From 1996 to 1998, he was a Minister of State (Independent Charge) for Planning and Programme Implementation, Science and Technology and Power for Government of India. He headed various institutions and Commissions and acted as expert with a number of UN organisations. He was also the Member of Planning Commission, Govt. of India.

==Personal life==
Alagh was married to Raksha Alagh on 9 June 1967. He had a daughter, Tavishi Alagh (an independent filmmaker) and a son, Munish Alagh (post doctoral fellow at IIM Ahmedabad).

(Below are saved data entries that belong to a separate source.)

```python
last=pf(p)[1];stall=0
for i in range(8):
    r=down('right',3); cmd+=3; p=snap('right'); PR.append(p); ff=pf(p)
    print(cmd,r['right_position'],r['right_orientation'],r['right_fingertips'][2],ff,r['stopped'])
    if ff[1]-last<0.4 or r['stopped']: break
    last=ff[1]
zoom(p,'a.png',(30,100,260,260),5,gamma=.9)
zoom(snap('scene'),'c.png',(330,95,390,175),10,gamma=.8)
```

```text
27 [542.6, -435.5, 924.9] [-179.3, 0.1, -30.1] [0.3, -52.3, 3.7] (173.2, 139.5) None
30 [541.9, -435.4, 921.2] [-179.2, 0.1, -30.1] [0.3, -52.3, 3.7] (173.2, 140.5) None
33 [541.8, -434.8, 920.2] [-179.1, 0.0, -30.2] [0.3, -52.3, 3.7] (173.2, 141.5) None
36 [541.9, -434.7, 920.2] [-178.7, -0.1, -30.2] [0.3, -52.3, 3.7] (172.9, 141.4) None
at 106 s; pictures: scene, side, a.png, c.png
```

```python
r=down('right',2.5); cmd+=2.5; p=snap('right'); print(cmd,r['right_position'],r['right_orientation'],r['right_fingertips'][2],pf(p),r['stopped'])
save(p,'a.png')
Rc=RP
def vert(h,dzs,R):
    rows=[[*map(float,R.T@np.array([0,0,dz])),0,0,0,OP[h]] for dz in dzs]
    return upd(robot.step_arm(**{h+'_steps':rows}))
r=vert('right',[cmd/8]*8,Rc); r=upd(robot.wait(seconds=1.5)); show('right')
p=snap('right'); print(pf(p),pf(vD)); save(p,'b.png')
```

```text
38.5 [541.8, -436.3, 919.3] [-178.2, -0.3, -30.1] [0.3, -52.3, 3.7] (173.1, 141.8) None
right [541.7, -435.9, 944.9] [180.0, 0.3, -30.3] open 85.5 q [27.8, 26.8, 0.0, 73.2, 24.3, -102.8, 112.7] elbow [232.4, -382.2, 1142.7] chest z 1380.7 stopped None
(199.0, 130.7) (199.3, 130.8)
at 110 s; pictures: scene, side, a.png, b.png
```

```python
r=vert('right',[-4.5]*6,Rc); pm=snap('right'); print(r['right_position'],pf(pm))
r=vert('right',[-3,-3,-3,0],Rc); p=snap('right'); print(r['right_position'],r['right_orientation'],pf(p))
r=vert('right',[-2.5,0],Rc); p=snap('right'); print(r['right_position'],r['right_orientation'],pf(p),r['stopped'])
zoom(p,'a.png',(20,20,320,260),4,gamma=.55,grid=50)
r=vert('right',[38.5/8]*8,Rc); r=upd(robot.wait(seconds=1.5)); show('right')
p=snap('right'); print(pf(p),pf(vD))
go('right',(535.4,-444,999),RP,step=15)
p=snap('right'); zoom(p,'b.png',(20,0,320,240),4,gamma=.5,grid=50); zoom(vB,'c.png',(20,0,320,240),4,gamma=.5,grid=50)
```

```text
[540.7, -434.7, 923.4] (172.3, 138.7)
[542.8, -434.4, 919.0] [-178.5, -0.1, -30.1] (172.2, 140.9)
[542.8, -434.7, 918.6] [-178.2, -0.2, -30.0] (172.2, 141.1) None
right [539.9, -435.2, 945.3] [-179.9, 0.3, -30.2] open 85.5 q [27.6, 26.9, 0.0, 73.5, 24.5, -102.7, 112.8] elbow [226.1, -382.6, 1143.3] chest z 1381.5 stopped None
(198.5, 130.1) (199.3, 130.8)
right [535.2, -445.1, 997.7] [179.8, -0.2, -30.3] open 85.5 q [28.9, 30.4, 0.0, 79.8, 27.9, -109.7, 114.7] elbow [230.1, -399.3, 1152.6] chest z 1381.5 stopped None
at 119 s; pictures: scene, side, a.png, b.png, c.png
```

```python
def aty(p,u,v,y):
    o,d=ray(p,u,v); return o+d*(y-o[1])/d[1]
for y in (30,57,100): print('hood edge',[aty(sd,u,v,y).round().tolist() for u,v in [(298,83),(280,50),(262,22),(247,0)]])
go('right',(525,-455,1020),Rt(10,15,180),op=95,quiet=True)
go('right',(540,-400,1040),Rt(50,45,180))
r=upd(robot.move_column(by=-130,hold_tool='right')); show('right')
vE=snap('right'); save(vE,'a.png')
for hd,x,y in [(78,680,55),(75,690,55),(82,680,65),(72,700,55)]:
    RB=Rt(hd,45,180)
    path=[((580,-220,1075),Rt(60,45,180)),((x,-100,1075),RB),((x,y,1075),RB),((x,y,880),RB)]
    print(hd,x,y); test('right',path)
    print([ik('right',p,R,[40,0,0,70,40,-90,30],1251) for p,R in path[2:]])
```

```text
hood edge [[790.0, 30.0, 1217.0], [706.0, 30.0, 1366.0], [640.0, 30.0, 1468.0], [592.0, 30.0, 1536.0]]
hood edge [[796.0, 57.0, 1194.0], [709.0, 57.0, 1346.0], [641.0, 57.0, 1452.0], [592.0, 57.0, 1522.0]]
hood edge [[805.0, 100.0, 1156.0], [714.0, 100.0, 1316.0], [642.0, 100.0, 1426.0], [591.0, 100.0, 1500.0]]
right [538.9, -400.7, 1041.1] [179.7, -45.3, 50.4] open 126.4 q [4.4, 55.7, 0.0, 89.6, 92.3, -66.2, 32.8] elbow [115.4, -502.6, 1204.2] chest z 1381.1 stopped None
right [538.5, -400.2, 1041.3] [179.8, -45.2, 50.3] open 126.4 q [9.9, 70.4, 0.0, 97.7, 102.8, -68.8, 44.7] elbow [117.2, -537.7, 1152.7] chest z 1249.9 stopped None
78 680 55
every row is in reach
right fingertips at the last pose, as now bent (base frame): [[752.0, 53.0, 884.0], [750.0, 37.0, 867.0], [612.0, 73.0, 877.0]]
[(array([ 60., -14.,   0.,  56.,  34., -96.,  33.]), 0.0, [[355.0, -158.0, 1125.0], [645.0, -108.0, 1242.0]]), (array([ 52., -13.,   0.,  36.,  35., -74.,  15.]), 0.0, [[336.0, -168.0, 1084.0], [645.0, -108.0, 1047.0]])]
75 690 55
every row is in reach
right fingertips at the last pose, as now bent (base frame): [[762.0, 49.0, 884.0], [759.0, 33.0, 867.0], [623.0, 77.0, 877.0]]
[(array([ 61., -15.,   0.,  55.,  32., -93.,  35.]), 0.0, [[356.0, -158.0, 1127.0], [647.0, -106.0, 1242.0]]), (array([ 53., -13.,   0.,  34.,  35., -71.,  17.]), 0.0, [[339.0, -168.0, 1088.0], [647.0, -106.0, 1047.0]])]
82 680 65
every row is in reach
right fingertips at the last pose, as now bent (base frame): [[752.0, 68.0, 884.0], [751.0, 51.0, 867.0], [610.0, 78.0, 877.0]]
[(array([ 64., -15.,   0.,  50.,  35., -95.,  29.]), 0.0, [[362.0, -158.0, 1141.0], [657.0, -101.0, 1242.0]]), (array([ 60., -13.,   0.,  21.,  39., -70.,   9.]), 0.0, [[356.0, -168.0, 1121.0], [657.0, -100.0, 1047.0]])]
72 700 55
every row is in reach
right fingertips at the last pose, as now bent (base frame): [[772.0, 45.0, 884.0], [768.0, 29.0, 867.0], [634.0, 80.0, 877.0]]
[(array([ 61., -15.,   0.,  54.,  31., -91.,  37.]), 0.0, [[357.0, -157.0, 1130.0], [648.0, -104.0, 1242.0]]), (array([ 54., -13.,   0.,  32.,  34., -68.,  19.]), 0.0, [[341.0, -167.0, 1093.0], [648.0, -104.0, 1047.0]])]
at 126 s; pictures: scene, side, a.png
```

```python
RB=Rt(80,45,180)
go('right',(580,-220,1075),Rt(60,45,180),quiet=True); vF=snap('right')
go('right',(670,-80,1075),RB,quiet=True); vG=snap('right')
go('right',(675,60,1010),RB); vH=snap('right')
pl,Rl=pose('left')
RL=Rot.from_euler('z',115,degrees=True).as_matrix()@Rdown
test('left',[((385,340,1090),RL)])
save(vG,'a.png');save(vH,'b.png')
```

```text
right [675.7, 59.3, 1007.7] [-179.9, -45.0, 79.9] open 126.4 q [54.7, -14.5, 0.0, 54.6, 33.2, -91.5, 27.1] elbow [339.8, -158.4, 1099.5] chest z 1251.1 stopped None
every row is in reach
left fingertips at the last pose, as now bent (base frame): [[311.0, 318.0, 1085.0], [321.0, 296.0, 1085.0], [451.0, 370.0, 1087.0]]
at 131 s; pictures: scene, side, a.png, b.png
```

Alagh died on 6 December 2022, at the age of 83.

==Awards==
1. V K R V Rao Prizes in Social Science Research in 1981 in Economics discipline. The award is instituted by Institute for Social and Economic Change, Bengaluru, India.
^Fellow, Indian Society of Agricultural Economics, Elected First Fellow of the Society in 2011

==Publications==
- Indian Development Planning and Policy, Wider Studies in Development Economics, 1991, Second Edition, 1995
- Sustainable Development : From Concept to Action, Techniques for Planners, Geneva, UNCED, reprinted in Land and Man : Essays in Sustainable Development, Delhi, Har Anand, 1995
- Growth Performance of the Indian Economy, Journal of Developing Economics, Tokyo, Vol. XXX, n° 2, pp. 97–116
- Indian Development Models, in Essays in the Honour of P.C. Mahalonobis, Indian National Science Academy, 1995
- Fuel for Power, Lovraj Kumar memorial lecture, 1996, Current Science, Nov. 1996
- State of the Indian Farmer: An Overview, Academic Press and Ministry of Agriculture, 2004
- On Sherpas and Coolies: The L20 and Non Brahmanical Futures, in John English, R.Thakur and A.F.Cooper ed., Reforming From the Top, A Leaders 20 Summit, UNU Press, pp. 169–186
- Agriculture in A Rural Urban Continuum, Indian Journal of Agricultural Economics, April 2011, pp. 165–177
- Green Revolution, The New Oxford Companion to Economics in India, Vol.1, p. 301, Oxford University Press, 2012
- India2020, Journal of Quantitative Economics, Jan. 2006, pp. 1–14
- The Future of Indian Agriculture, 2013, National Book Trust
- 'Economic Policy in a Liberalising Economy:The Indian Case', Springer Economic Policy Briefs, Springer Macmillan, 2018.